Restriction endonucleases

Description

Product Details

Digest Guidelines 

• Standard reaction conditions: In order to overcome DNA source variability, a ~10 fold overdigest is suggested: 

10U SstI	1μl
10x EQ buffer	5μl
DNA substrate	1μg
Sterile ultrapure water	Up to 50 μl
Incubate for 60 min at 37oC

• Speed Digest reaction:  Incubate for 15 minutes as in standard reaction in 1x R1 or 1x EQ buffer. 

• Activity(%) in EnzyQuest buffers -Double digest tips 

R1	R2	R3	R4	R5	EQ
100	25-50	25	<10	50	–

Reactions were performed as for unit definition reaction. The above data could be used as guideline for double digest reactions. Our enzymes are also active and compatible in buffer systems from other vendors.   
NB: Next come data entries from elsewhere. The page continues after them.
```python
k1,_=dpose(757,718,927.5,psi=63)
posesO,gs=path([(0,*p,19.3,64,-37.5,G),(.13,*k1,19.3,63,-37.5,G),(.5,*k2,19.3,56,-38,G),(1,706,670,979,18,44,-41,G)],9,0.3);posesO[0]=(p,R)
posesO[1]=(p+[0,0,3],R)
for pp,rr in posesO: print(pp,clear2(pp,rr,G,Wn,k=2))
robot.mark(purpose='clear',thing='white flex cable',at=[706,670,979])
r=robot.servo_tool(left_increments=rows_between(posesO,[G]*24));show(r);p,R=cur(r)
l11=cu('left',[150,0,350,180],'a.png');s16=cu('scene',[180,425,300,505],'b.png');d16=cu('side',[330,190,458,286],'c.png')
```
Heat inactivation: 65oC for 20 minutes 

Methylation Sensitivity: 

dam methylation: Not sensitive 

dcm methylation: Not sensitive 

CpG methylation: Not sensitive 

Unit calculation assay conditions:  

• 1x R1 buffer 
• Lambda DNA (Hind III digest) 
• Incubation at 37ºC  

 Storage conditions:  

• 50 mM NaCl 
• 10 mM Tris-HCl (pH 7.4) 
• 0.1 mM EDTA  
• 1 mM dithiothreitol 
• 200 μg/ml BSA 
• 50% glycerol  
• Store at -20ºC 

Non-specific nuclease activity: 100 units of Sst I do not produce any unspecific cleavage products after 16 hrs incubation with 1 μg of Lambda DNA (Hind III digest) at 37oC. 

Re-ligation and recut: After 50-fold overdigestion with Sst I, greater than 95% of the DNA fragments can be ligated and recut with this enzyme.